Siena, das ab 1557 Teil des Hzg.tums T. war, verfügte seit dem 13. Jh. über ein reges Musikleben, das einerseits durch die Dommusik, andererseits durch die zünftisch organisierten Stadtmusiker dominiert wurde. Ab dem 16. Jh. wurde eine eigenständige Entwicklung durch die von Florenz ausgehenden und von der Herrscherfamilie gesteuerten kulturellen Impulse reduziert; von Bedeutung blieb die Domkapelle bzw. wurden adelige Dilettanten (Tommasso und Desiderio Pecci, Alessandro Della Ciaia) und die 1525 erstmals erwähnte Accademia degli Intronati aktiv. Erst 1670 fand die erste Opernaufführung in Siena statt (1690 Bau des ersten Theaters). Im 18. und 19. Jh. sank die Bedeutung Sienas noch deutlicher und erlebte erst durch das Mäzenatentum von Guido Chigi Saracini, der 1932 die Accademia Musicale Chigiana gründete (Musikfestival, Kompositionspreis, Stipendien), eine Wiederbelebung. Eine ähnliche Entwicklung ist auch im Musikleben Pisas zu beobachten: Auch in dieser Stadt, die ab 1284 unter der Herrschaft der Medici stand, wurde das Musikleben primär durch die Musik an der Domkirche und der anderen Hauptkirche der Stadt, San Stefano dei Cavalieri, bestritten. Ab dem 17. Jh. traten zahlreiche Akademien hinzu (Accademia dei Lunatici bzw. Pisani Accademici, Accademia dei Ravvivanti), die v. a. als Veranstalter musikdramatischer Darbietungen (Intermezzi, komische Opern, opere serie, opere buffe) hervortraten.

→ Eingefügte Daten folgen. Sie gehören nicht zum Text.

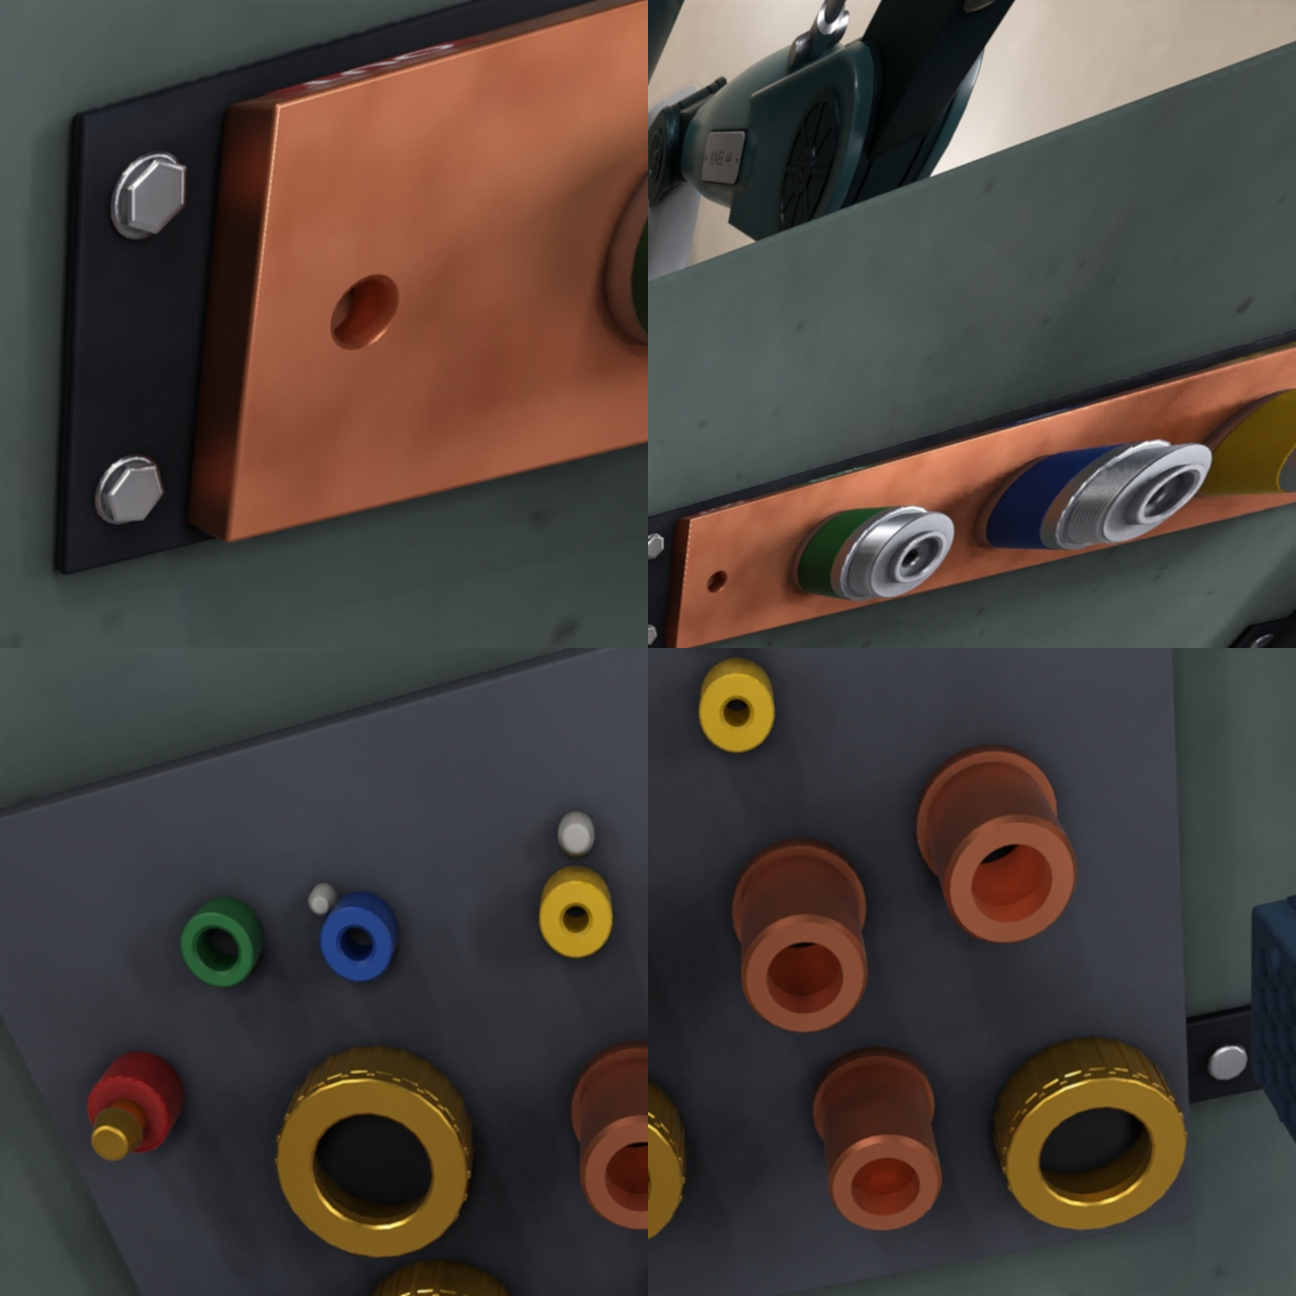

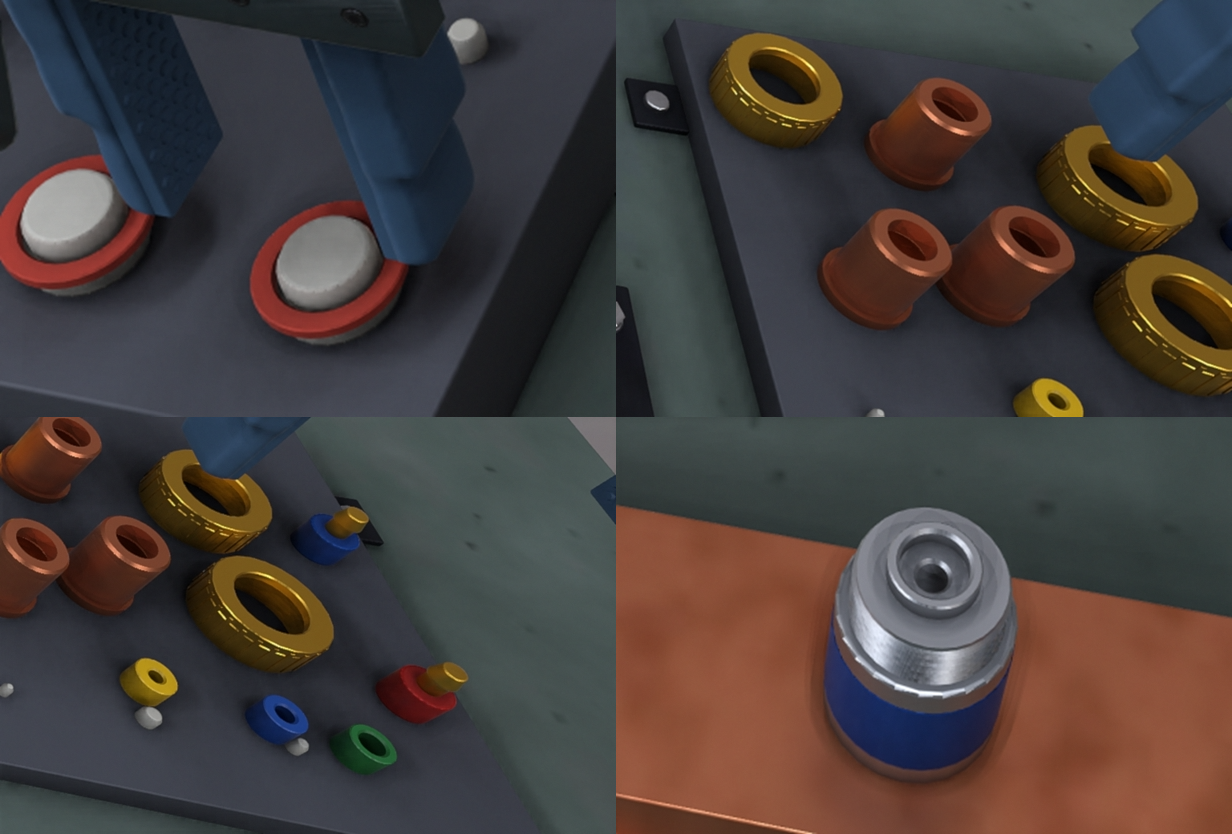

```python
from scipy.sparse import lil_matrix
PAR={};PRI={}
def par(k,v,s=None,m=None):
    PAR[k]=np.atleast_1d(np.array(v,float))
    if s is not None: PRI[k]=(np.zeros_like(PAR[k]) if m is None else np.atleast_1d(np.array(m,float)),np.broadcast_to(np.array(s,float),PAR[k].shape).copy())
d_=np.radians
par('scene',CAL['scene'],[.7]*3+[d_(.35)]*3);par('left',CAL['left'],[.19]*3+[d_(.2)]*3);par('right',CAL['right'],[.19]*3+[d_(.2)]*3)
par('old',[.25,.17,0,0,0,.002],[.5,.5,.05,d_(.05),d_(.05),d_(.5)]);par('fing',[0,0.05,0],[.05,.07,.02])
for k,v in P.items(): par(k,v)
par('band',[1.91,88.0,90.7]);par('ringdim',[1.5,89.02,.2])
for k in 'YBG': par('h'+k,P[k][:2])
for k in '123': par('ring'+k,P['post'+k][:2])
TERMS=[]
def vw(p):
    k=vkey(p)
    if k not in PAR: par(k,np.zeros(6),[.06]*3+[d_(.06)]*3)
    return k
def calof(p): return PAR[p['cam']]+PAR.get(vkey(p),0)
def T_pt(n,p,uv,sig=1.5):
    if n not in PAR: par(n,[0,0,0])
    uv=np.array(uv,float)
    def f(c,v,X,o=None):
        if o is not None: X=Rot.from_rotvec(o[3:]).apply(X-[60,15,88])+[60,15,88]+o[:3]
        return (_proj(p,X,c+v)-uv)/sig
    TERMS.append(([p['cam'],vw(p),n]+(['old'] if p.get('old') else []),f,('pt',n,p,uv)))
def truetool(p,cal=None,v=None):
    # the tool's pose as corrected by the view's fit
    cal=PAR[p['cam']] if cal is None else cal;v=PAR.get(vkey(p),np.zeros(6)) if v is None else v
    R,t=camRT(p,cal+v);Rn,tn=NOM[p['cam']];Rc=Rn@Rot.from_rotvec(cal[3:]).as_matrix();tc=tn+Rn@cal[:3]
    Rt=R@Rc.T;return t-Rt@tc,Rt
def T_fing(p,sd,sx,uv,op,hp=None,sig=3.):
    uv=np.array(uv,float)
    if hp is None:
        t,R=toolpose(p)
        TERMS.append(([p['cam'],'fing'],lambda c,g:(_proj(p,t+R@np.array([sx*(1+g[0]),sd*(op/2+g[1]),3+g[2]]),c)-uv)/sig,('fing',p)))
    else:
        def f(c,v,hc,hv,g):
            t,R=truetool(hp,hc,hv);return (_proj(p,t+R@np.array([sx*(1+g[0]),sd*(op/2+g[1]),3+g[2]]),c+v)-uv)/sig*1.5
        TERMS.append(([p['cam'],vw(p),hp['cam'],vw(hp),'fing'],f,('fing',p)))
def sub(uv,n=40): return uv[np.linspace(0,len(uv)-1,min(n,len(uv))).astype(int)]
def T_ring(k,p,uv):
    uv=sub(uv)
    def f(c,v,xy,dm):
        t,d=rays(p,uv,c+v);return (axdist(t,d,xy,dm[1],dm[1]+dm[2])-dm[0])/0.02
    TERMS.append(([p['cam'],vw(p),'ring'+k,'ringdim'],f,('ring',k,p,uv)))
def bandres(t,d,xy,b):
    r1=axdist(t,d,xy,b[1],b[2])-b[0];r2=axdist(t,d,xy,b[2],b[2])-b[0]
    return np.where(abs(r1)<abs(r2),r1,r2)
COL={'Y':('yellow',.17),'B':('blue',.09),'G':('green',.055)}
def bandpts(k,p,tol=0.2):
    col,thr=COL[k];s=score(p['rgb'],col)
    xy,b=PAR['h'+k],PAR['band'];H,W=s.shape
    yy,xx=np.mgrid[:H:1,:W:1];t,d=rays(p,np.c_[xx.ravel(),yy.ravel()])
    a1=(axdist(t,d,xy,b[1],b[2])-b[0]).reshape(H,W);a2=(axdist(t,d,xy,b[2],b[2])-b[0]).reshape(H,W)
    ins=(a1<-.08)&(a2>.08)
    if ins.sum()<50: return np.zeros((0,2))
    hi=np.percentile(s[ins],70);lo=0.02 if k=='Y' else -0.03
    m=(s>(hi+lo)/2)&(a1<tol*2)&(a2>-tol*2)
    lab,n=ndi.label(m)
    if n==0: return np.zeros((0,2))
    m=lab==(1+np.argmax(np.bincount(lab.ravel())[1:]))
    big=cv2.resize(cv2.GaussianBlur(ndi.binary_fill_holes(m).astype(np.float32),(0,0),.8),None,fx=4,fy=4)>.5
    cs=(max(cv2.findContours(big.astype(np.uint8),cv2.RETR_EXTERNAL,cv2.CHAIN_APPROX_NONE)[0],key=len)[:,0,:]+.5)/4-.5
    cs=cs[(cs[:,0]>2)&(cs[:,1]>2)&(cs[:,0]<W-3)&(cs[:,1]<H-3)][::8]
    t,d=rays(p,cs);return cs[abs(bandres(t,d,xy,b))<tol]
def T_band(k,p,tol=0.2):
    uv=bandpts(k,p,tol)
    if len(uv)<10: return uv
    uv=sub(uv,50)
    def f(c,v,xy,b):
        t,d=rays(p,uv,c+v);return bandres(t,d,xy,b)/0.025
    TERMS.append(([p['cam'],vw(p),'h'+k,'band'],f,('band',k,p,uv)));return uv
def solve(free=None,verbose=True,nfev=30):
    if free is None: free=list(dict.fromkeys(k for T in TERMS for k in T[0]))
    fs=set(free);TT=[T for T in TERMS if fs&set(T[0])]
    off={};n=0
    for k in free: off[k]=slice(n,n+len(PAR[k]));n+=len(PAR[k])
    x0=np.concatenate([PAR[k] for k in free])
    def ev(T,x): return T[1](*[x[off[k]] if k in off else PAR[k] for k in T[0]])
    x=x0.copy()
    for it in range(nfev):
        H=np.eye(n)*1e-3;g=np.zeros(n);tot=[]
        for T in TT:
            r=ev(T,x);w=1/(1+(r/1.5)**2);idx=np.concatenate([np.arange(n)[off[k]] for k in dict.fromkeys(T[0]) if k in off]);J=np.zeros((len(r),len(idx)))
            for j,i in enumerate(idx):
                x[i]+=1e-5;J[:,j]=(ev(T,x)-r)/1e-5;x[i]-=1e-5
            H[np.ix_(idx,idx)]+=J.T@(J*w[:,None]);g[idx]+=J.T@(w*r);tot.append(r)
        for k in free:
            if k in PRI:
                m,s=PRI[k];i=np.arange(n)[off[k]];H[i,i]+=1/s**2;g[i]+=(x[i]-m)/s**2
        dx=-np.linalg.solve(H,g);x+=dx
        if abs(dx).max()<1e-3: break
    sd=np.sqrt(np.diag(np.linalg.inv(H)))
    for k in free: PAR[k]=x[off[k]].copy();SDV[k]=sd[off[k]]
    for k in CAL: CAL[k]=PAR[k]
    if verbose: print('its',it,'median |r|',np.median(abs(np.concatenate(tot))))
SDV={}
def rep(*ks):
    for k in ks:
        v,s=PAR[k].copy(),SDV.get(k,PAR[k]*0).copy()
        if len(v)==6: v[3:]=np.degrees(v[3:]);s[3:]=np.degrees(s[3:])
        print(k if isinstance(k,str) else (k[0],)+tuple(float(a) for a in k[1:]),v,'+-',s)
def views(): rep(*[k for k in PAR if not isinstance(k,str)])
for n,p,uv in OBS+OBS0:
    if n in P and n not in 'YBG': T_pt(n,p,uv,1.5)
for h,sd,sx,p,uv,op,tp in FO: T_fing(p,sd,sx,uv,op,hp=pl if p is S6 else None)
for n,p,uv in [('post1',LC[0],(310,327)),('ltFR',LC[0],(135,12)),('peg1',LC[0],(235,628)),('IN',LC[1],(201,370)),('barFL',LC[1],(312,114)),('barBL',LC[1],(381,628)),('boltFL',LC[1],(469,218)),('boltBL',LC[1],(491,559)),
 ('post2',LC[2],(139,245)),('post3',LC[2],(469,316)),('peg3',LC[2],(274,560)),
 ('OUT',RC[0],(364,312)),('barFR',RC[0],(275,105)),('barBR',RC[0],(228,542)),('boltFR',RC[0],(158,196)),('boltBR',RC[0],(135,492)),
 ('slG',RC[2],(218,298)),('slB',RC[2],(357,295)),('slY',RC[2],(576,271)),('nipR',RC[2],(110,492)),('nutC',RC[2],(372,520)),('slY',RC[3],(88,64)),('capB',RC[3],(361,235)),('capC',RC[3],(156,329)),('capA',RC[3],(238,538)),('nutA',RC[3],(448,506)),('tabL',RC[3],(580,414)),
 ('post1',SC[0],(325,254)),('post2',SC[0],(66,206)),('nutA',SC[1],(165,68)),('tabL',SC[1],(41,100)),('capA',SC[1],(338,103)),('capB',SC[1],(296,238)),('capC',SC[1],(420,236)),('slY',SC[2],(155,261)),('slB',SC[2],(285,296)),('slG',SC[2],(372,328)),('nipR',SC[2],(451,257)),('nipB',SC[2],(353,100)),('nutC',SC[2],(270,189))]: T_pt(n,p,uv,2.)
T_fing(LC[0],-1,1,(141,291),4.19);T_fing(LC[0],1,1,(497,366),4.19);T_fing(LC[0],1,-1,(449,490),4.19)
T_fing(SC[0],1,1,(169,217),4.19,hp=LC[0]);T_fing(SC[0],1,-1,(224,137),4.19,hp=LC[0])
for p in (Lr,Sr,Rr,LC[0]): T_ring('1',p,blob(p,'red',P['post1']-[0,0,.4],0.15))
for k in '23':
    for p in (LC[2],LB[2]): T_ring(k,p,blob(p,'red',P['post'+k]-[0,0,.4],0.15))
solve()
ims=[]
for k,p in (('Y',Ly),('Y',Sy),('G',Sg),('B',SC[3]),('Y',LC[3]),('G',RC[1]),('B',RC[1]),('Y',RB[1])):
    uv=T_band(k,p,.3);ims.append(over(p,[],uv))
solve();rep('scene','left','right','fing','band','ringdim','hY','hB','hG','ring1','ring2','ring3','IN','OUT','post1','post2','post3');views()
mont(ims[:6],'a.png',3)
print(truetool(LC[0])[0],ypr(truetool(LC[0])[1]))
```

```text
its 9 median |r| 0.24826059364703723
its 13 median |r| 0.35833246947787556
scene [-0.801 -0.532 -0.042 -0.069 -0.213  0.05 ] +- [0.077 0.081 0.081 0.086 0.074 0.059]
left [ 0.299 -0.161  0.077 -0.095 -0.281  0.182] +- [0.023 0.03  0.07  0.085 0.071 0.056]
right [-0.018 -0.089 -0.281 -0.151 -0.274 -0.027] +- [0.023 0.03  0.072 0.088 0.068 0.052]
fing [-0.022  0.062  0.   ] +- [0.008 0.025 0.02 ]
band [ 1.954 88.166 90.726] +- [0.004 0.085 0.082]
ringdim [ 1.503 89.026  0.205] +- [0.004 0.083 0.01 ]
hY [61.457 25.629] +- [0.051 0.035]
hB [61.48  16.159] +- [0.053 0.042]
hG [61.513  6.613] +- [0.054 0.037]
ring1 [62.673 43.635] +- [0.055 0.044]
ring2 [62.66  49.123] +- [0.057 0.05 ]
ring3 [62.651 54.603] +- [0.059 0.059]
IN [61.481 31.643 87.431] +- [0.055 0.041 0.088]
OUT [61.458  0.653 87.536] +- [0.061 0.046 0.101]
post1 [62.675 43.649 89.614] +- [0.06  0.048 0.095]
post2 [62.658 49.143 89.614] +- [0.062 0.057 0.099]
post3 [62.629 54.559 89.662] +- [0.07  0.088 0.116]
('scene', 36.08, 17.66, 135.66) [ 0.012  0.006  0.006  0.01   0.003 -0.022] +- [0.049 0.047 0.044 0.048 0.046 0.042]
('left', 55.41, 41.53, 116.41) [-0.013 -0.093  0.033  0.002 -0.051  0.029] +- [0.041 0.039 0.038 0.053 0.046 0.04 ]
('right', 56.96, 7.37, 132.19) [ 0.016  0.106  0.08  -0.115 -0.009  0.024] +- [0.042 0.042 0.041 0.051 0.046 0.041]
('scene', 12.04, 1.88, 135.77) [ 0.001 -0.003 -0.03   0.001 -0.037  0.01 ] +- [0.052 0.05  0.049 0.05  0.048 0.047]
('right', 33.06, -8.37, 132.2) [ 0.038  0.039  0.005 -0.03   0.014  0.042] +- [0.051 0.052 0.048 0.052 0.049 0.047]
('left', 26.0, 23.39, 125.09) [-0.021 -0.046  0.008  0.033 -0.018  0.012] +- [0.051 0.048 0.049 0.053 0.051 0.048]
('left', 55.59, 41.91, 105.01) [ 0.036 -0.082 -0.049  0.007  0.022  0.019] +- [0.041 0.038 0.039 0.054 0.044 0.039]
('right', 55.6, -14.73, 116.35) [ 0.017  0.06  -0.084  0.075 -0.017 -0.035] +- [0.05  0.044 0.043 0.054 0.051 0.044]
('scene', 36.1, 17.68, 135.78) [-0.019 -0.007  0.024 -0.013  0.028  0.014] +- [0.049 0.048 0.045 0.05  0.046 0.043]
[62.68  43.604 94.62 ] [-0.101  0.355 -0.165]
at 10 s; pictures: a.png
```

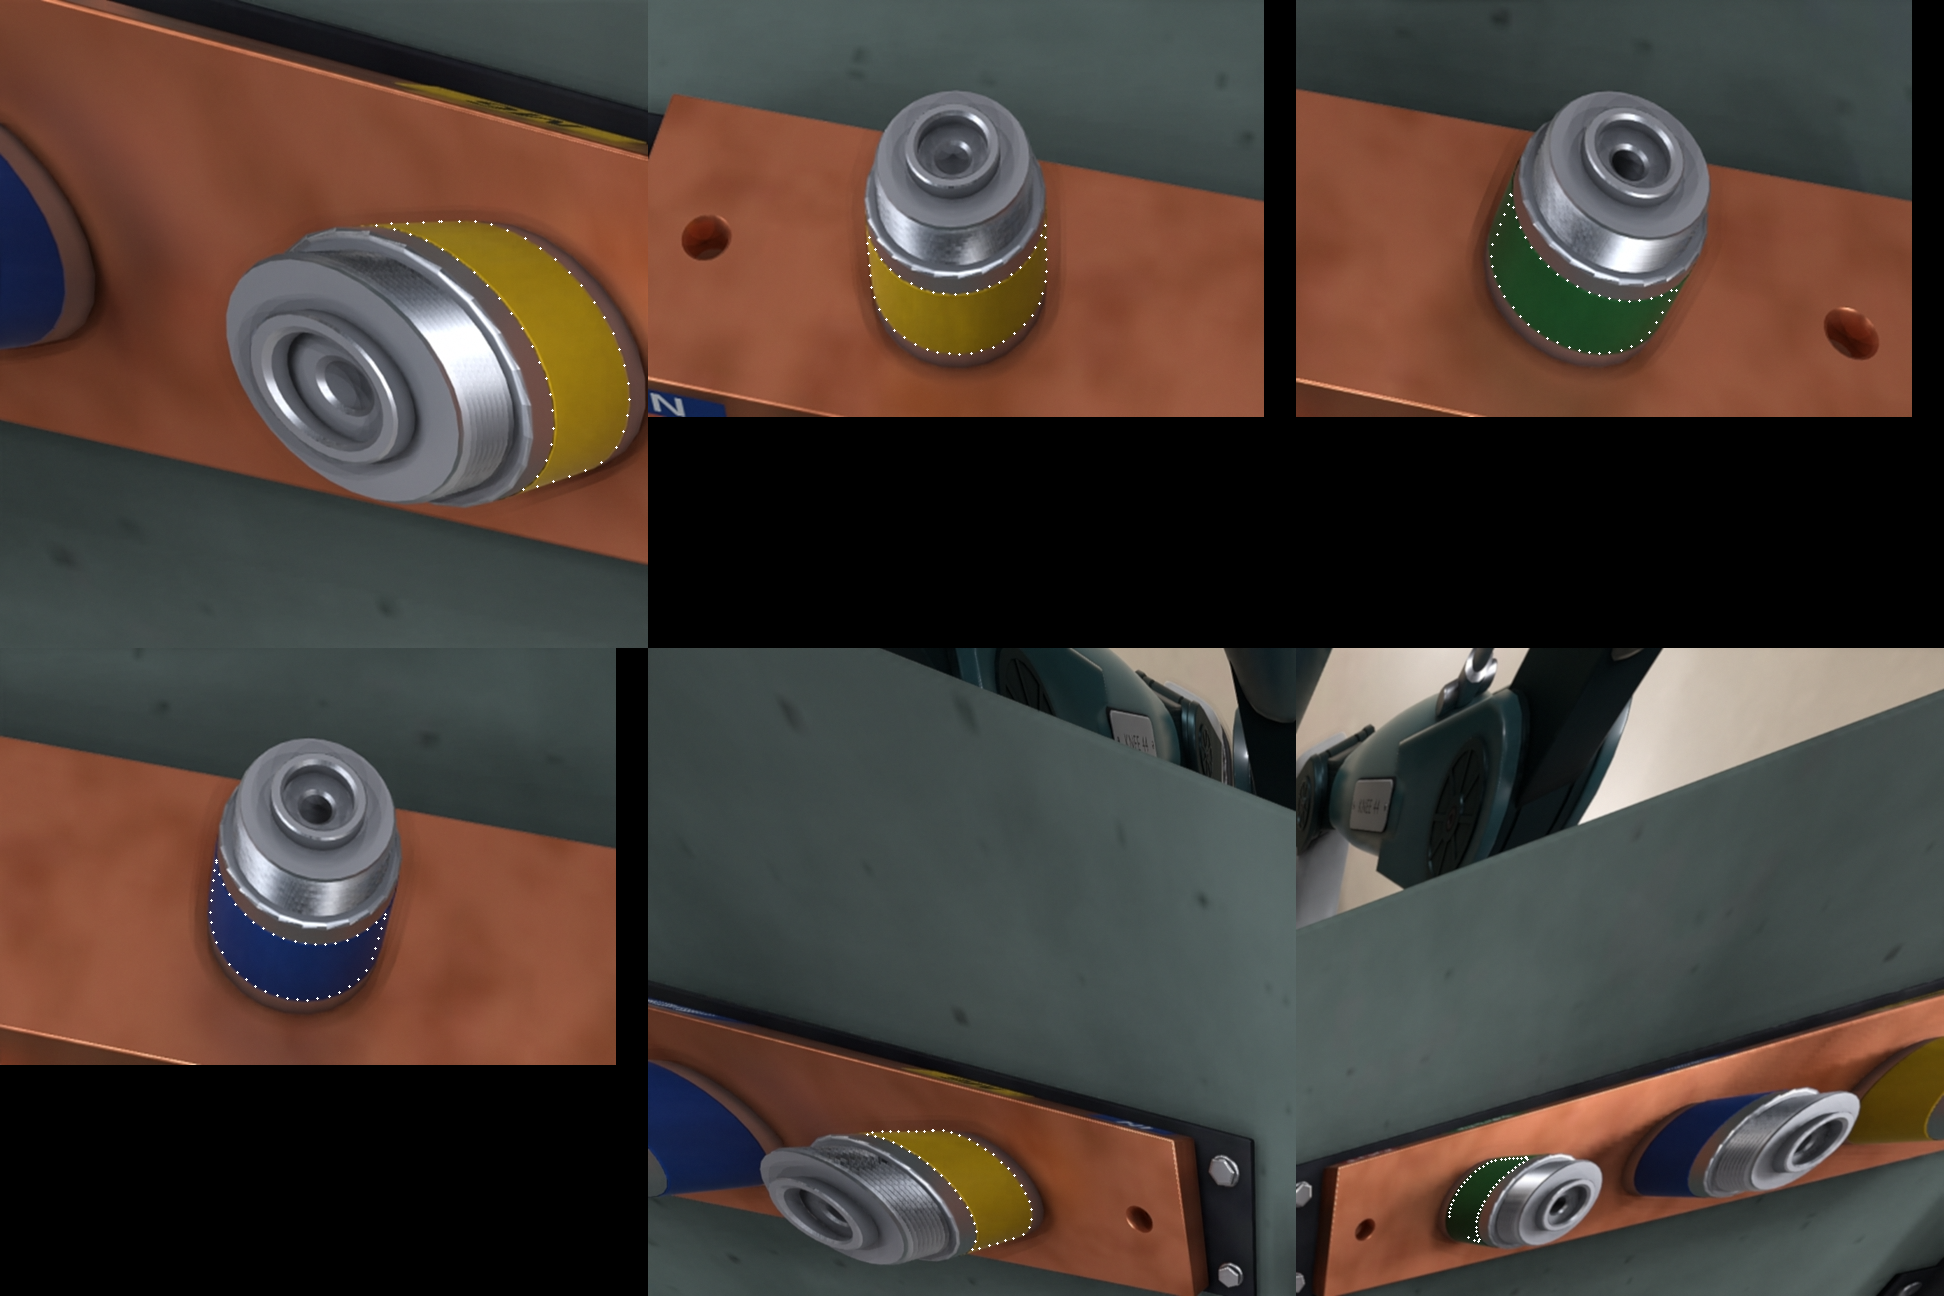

Als zu Beginn des 18. Jh.s das Aussterben der Medici abzusehen war, wurde im Frieden zu Haag/NL 1720 (Spanischer Erbfolgekrieg) dem König von Spanien eine Sekundogenitur in Parma/I, Piacenza/I und der T. versprochen; im Frieden von Wien 1735 wurde dies insofern revidiert, als Lothringen an Stanislaus Leszinski abgetreten wurde und Franz Stephan (Franz I.) mit der in nächster Zeit neu zu belehnenden T. entschädigt werden sollte (auch Parma und Piacenza fielen an Habsburg und wurden zu einer Tertiogenitur); im Gegenzug erhielt Spanien Neapel-Sizilien, wo es eine Sekundogenitur errichtete. 1737–65 war die T. lothringischer Besitz und wurde nach dem Tod K. Franz’ I. 1765 zur habsburgischen Sekundogenitur (unter Pietro Leopoldo/Leopold II.), der die T. zu einem Musterland der Aufklärung machte und es kulturell öffnete. In den napoleonischen Kriegen wurden die Habsburger aus der T. vertrieben (Republik Etrurien) und im Reichsdeputationshauptschluss 1803 mit Salzburg, dem Breisgau/D und Teilen des Bistums Passau entschädigt. Durch den Wiener Kongress erhielten die Habsburger ihre italienischen Besitzungen wieder zurück (nur Parma, Piacenza und Guastalla gingen an die zweite Frau Napoleons I., Erzhzg.in Marie Louise, blieben aber somit auch im österreichischen Einflussbereich). 1847 wurde Lucca, die alte Hauptstadt von Tuscien, Teil der T. Im Jänner 1849 kam es im Zuge der Einigungsbewegung, die Kg. Karl Albert von Sardinien-Piemont 1848 losgetreten hatte, zu einem Aufstand in der T., der niedergeschlagen wurde; jedoch schlug ab diesem Zeitpunkt die ohnehin latente Abneigung gegen die Fremdherrschaft zu glühendem Nationalismus und Patriotismus um. Im Frieden von Zürich/CH musste Österreich große Teile seiner oberitalienischen Besitzungen abgeben (mit Ausnahme Venetiens); T., Modena und Parma entschieden sich in einer Volksabstimmung für die Loslösung von Österreich und die Eingliederung in den neuen italienischen Staat unter der Führung des Königshauses Sardinien-Piemont, dessen Hauptstadt 1864–70 Florenz war. Für das Musikleben in den Städten der T. bedeutete die Vereinigung Italiens einerseits eine Reduktion auf Provinzniveau, das nur durch private Eigeninitative (in Siena) verbessert werden konnte, andererseits eine Angleichung an den internationalen Musikbetrieb.
dtv-Brockhaus-Lex. 18 (1982); R. A. Kann, Gesch. des Habsburgerreiches 1526–1918, 1990; eigene Forschungen.